Des interrogations sur la réalité des économies

Reste que Lohr Industrie s'est laissé distancer par son concurrent. Son prototype ne devrait voir le jour qu'à la fin de l'an prochain. Et il s'est fait coiffer sur le premier contrat du tramway sur pneus, à Caen. Un contrat de près de 1 milliard de francs, remporté en 1994 grâce à une économie de 30 % par rapport aux tramways concurrents. Deux années après, le projet est malheureusement au point mort, enlisé dans une obscure querelle politicienne. Un coup de frein qui risque de ralentir la percée du tramway sur pneus dans le reste de l'Hexagone. " Le tramway sur pneus nous paraît très séduisant. Mais, comme beaucoup, nous n'avons pas envie de recoller les pots cassés avec une technique non éprouvée ", confirme Luc Lenain, responsable de la division transport et déplacements à la communauté urbaine de Dunkerque. A cet accident de parcours s'ajoutent des interrogations sur la réalité des économies réalisées avec ce type de matériel.
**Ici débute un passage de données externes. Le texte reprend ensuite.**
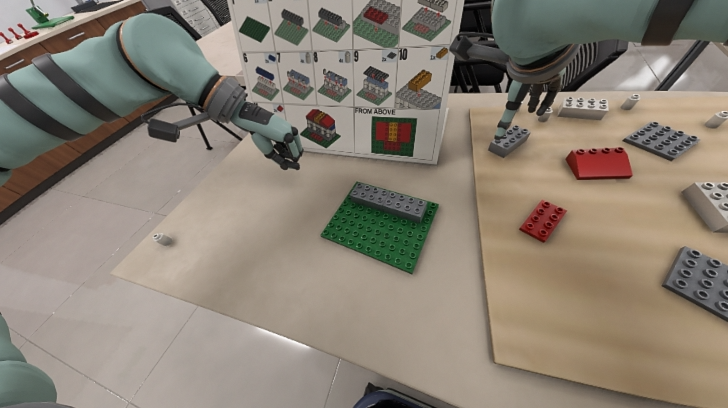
Entre autres, le coût du projet de Caen avait été comparé à celui de tramways français, bien plus onéreux que ceux des pays voisins. S'il est réellement attractif, le tramway sur pneus peut prétendre à un marché d'environ 280 rames en France et de 145 rames à l'étranger sur les dix ans à venir, selon une étude du Cabinet Calvet pour la Direction des transports terrestres. Soit une enveloppe d'environ 425 millions de francs par an pour le matériel roulant.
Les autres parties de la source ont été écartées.